In a follow-up, he critiqued the BRICS because economically, “success is primarily defined in terms of the neoliberal ideology, as an example of the success of ‘happy globalisation’” (Amin 2016c, 138). Others have the same impression. For Tanzanian Marxist Issa Shivji (2019, 266-67), the initial political-economic projects of ‘Bandung and Pan-Africanism’ were
“led by the bourgeois tendency that sought to install an auto-centric capitalist accumulation within their countries and nations. This proved to be its failure as peoples’ projects. The bourgeoisies in Asia and the proto-bourgeoisies, private or state, in Africa were eventually compradorised, thus yielding BRICS and NEPAD – integrationist projects par excellence. The auto-centric tendency of accumulation was subverted… BRICS and NEPAD are symptomatic of the integrationist path based on hubs and hinterland.”
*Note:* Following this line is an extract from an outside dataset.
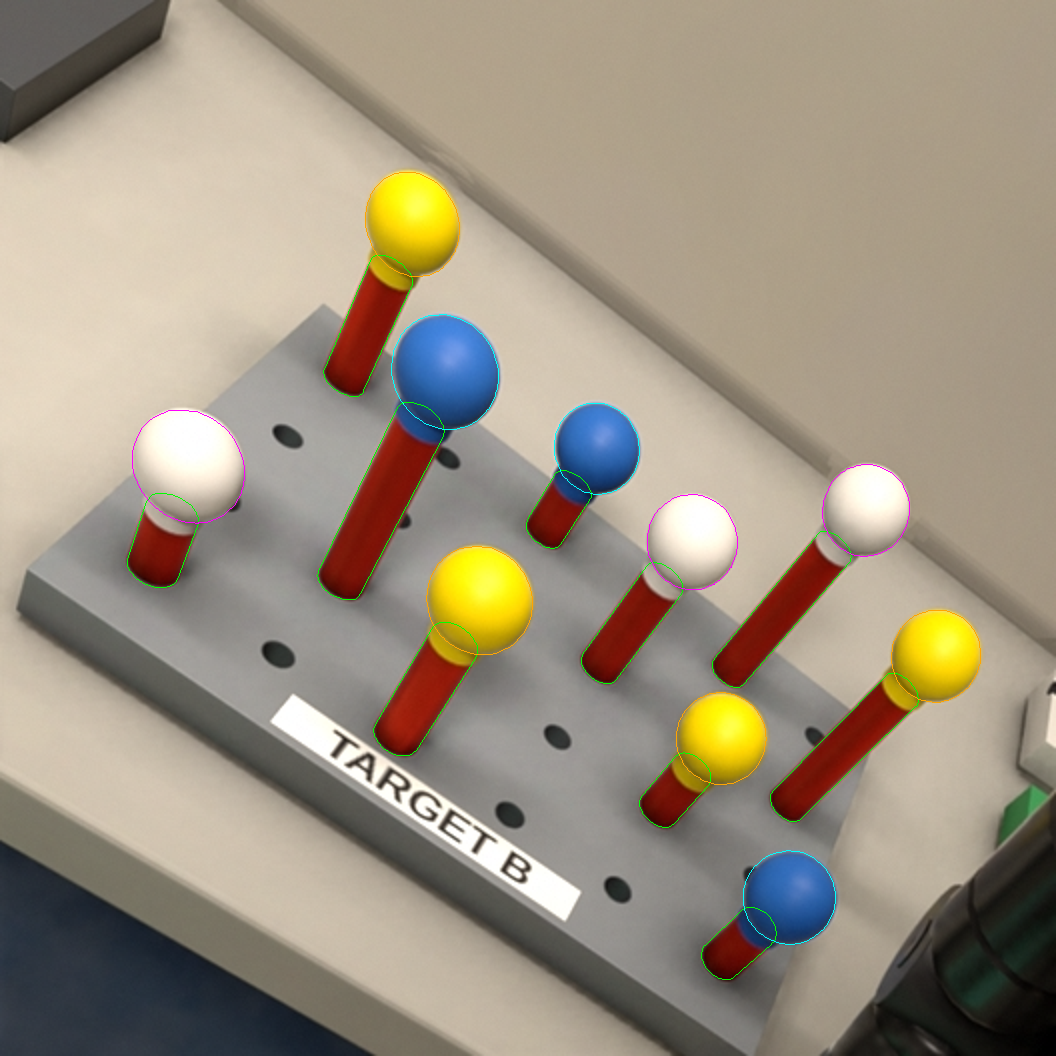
Beyond participation in neoliberal multilateral institutions, in the five years after Amin’s 2018 death there were many ways that the BRICS sub-imperial project played out, which he would have found familiar. BRICS directors and staff have had entirely uncritical participation in the International Monetary Fund (without any appearance by the BRICS’ Contingent Reserve Arrangement) and the World Bank (with a BRICS New Development Bank indistinguishable from orthodox institutions except for more blatant corruption). That role included not only generous recapitalisation (at the expense of poor countries’ voting share) but regular support for their U.S. and European leaders. BRICS delegates even voted for the climate-denialist Sinophobe David Malpass, appointed to run the World Bank in 2019 by Donald Trump, as well as for IMF Managing Director Christine Lagarde in 2011 and again in 2015, although she was at the time facing prosecution for political corruption during her time French Finance Minister, for which she was ultimately convicted in 2016.
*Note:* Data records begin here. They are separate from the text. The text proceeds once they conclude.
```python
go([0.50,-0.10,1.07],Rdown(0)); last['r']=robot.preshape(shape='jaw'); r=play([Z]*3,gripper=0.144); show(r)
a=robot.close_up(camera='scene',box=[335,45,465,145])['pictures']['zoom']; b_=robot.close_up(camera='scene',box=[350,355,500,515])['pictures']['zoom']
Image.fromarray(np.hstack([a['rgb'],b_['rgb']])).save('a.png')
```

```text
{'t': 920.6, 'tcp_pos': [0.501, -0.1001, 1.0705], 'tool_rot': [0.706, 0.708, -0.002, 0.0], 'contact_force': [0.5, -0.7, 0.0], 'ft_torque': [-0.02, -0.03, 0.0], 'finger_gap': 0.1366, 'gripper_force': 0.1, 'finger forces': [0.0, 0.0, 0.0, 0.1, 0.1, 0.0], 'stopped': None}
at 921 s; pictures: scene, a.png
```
As for the BRICS Bank, the main 2023 controversy surrounded the need to increase local-currency lending – because its President Dilma Rousseff confirmed a rise from 22 to 30 percent of its asset base in non-dollar or euro currencies by 2030, a revealingly unambitious objective. The BRICS Bank agreed to Western financial sanctions against Russia (a 19 percent owner) in 2022 due to its fear of the New York credit ratings agencies’ downgrade, bragging that Moscow loans represented less than 7 percent of the bank’s assets. The ongoing role of BRICS in United Nations climate summits fuses tightly with that of the West, insofar as adequate emissions cuts and acknowledgement of ‘climate debt’ liabilities to the rest of the world are both rejected by imperial and sub-imperial climate powers. Numerous other instances of anti-imperialist rhetoric contradicted by sub-imperial practice suggest that the formulation of semi-peripheral capital’s joint super-exploitation and expansion, notwithstanding occasional ‘antagonistic’ forms of cooperation with imperialism – formulated by Marini and given African expression by Amin – remains valid (Samson 2009, Bond 2023).